The tepid response could dent investor support for new share offerings in Asia’s third-largest economy that is forecast to expand more than 8 percent this year.
On Thursday, state utility Satluj Jal Vidyut Nigam had ended its market debut below offer price.
Private-sector road builder Jaypee, a unit of construction firm Jaiprakash Associates, had raised $500 million in an initial public offering that was 1.2 times covered and priced at the lower end of the 102-117 rupees per share range.
At 10:10 a.m. (0440 GMT), the shares were trading at 92.95 rupees, down 9 percent, after having fallen as low as 90 rupees in the opening deals. The main Mumbai market was down 1.2 percent.
The stock was the second most actively traded on the Mumbai market, notching a volume of about 8 million shares.
Jaypee is developing a 165-kilometre, six-lane Yamuna Expressway in the northern state of Uttar Pradesh at a cost of $2 billion, connecting Noida, near Delhi, with the city of Agra, where the Taj Mahal is located.
The company plans to develop real estate of about 25 million square metres along the expressway.

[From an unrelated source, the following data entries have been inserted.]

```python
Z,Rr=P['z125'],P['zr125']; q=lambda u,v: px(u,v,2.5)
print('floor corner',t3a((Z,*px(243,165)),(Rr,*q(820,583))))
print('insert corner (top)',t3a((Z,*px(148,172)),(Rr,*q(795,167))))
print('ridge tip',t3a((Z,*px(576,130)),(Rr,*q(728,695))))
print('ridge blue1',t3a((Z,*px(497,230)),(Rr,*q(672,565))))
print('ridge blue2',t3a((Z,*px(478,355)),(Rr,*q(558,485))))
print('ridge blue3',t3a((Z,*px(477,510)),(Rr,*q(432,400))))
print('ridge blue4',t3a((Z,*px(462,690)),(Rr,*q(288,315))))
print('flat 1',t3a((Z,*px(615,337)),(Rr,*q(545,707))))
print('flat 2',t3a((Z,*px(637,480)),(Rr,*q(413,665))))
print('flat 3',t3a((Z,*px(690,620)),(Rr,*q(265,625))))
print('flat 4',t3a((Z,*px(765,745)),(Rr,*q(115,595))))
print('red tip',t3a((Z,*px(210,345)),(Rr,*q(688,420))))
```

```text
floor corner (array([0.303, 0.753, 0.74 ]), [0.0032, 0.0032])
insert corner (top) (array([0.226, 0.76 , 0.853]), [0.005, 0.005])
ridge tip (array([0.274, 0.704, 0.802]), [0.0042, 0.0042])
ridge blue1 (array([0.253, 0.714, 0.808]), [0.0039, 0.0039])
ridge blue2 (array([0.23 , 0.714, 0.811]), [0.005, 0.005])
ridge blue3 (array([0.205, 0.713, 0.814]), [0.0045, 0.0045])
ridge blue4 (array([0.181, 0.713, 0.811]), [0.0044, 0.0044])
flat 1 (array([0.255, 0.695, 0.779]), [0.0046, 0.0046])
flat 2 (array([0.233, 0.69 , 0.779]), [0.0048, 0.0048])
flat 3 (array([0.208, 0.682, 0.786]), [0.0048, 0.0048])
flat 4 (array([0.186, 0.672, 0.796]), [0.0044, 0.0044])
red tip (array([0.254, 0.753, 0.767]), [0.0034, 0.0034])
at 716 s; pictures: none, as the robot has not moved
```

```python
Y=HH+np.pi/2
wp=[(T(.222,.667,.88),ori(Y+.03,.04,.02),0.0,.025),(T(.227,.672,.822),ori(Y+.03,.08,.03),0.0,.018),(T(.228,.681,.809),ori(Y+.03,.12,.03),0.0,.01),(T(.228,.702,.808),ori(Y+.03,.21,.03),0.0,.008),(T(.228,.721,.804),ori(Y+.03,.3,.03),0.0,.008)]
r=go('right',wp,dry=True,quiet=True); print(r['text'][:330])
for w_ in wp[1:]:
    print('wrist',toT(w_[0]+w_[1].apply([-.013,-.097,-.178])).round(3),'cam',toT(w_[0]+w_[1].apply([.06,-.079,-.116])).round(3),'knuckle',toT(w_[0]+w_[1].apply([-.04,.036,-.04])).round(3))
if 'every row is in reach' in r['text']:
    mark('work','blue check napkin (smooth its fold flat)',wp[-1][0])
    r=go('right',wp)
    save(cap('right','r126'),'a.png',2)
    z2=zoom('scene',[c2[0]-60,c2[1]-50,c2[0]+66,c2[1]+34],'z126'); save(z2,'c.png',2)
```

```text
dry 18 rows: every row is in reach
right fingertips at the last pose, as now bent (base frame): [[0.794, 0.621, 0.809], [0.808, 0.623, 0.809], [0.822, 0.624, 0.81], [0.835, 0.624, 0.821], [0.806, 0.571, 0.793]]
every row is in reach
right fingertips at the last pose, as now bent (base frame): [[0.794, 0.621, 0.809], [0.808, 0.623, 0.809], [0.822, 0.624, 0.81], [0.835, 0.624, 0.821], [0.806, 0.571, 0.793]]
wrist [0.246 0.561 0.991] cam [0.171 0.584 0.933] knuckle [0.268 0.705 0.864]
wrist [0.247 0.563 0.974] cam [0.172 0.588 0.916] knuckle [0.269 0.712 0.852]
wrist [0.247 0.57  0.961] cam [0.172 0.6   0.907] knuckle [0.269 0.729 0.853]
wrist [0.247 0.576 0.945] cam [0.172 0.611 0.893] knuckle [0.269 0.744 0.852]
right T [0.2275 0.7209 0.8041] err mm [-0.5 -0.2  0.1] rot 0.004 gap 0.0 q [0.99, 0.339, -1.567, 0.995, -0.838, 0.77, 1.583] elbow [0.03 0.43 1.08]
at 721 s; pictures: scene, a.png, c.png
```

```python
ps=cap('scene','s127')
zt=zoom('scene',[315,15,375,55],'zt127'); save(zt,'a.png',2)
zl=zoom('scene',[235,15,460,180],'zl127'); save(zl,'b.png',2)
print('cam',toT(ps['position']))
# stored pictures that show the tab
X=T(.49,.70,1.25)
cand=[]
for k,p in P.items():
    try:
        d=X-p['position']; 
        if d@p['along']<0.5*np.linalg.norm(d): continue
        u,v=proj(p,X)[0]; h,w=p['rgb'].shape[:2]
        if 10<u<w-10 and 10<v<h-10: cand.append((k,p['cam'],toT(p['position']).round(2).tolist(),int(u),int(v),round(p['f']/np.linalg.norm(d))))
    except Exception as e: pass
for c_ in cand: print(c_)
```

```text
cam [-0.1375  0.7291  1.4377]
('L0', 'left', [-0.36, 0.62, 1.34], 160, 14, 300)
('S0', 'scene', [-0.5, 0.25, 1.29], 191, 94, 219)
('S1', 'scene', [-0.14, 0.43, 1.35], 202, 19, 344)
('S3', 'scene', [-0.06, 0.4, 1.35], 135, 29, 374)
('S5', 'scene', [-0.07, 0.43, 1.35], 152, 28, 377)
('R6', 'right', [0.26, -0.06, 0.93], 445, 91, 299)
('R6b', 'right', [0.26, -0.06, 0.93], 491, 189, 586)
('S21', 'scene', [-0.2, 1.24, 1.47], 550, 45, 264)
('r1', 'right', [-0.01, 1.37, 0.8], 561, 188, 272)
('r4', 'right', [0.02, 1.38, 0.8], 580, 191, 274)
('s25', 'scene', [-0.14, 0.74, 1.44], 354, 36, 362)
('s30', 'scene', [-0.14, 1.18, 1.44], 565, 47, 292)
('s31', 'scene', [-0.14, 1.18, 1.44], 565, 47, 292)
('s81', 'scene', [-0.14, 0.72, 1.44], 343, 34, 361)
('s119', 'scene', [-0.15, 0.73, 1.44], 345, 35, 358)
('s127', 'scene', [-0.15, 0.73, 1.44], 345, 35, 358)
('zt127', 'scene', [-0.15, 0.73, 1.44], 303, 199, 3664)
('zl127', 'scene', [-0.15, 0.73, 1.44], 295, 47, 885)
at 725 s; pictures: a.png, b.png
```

Morgan Stanley India, Bank of America-Merrill Lynch, Axis Bank, Enam Securities, IDFC Capital, ICICI Securities, JM Financial, Kotak Mahindra Capital and SBI Capital Markets were managers to the issue.
Indian companies have raised about $11 billion through share sales in the domestic market so far this year, compared with $16 billion in 2009, according to Thomson Reuters data.
Analysts expect the proceeds to rise to as much as $40 billion in 2010.